Enter young whipersnapper who in their eyes is being aggressive and continually putting them in difficult spots with c-bets that could mean a variety of things... top pair, middle pair, a draw, air etc...

They don't want to, or are unable to, make difficult decisions, balancing your range of hands and such, so they get uncomfortable in these situations where they can't easily put you on a hand.

You confuse them by mixing up your play and they get angry because they can't keep up.

On the theoretical poker side, this is what you want, playing against people who are on the cusp of acting emotional, out of anger, snapping back at you etc.

On the social side, you don't want to be the source of their anger and resentment which brings up a somewhat of a conundrum. In Zen they call it a Koan.

Here is the Koan as I see it:

To play optimally, you want them to not know what you have. But by them not knowing what you have, it elicits in them sense of unknowing to which they react negatively... criticism about your play and an out-to-get you mentality which is harsh rather than playful.

You don't want them to be angry since this causes them to target you negatively, but you don't want to not play optimally for obvious reasons. And since you're optimal play causes them to be angry/act negatively, the question is, what do you do?

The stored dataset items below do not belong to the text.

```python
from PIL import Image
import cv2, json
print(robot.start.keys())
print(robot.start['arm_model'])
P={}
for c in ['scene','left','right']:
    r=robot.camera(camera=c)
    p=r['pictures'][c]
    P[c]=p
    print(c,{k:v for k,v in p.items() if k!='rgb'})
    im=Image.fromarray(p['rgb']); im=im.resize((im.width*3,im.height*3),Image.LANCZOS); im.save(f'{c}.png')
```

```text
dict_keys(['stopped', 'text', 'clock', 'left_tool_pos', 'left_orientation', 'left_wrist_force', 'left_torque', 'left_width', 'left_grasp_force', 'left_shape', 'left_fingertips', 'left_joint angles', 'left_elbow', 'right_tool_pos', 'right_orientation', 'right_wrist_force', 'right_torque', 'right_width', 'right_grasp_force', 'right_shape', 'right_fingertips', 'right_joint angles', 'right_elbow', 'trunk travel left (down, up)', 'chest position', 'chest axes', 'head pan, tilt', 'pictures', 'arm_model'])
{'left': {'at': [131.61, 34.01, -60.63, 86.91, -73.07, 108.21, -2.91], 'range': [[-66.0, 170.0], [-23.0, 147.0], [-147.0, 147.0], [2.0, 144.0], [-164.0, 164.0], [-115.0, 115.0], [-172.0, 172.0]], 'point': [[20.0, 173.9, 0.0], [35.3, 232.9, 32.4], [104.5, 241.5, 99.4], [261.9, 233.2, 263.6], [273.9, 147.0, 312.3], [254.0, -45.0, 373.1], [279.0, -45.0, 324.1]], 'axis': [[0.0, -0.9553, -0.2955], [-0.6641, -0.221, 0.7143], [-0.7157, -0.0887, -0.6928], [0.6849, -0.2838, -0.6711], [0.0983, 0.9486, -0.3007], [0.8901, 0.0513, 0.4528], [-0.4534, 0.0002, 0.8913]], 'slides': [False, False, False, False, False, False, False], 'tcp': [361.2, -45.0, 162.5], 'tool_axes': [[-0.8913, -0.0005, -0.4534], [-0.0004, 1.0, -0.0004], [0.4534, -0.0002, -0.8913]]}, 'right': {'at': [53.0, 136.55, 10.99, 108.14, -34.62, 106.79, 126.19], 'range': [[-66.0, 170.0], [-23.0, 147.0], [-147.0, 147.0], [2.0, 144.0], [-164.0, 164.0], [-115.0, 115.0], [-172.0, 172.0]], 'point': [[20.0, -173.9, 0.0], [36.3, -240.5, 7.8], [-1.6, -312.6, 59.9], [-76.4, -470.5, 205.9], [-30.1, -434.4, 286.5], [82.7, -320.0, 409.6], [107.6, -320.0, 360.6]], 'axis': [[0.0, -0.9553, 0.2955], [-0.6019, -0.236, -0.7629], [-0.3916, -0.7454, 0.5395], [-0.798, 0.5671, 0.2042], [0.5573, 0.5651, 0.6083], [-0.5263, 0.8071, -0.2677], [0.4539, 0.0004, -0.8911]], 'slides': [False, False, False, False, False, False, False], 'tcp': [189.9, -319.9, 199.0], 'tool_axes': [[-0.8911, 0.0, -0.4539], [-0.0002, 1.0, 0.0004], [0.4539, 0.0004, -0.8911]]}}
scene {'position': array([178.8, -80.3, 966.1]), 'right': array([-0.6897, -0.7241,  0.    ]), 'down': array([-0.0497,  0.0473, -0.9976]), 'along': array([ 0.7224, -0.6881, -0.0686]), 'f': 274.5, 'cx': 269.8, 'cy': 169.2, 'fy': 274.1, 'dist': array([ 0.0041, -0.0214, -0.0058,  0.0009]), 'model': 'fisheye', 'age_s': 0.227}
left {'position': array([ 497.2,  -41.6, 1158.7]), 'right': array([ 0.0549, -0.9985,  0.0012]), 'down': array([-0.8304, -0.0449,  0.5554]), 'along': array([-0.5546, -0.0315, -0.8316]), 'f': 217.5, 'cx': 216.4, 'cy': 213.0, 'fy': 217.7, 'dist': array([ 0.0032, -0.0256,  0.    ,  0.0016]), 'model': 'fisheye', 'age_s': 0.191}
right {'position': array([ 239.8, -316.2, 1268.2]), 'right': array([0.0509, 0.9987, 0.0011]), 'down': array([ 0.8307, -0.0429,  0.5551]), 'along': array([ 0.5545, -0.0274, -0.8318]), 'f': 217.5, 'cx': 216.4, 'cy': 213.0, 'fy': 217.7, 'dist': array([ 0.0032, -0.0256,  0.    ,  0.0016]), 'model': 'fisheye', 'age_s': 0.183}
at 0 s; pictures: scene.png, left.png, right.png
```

SellingtheDrama 11-27-2007 01:40 PM

Re: Older men complaining about my cbet.
 
Of course they're complaining - you're making it harder for them to maximize their win rate (which is probably zero or negative, but that's another story).
I tend to be less than happy when people at my table are cutting into my win rate too.

Also - you're probably going to have to make a choice - you are either playing poker socially or for profit. It's pretty tough to achieve both, so you're probably going to have to choose one or the other.

dune 11-27-2007 08:10 PM

Re: Older men complaining about my cbet.
 
dagreez,
all good points. doesn't sound like there is a 100% winning solution to this that involves me playing there.

StD, I understand the choice but as I consider the casino my "working environment" I would prefer to work with people 40+ hours a week that aren't complaining about me the whole time. Some of the posters think, I'm being a wuss and maybe that's the case. But I'd rather spend my time working at something I enjoy rather than sucking at life spending it all in a casino dealing with nasty people and having it tear apart at my soul. Of course, they would prefer that as well so in effect they encourage me to see the light.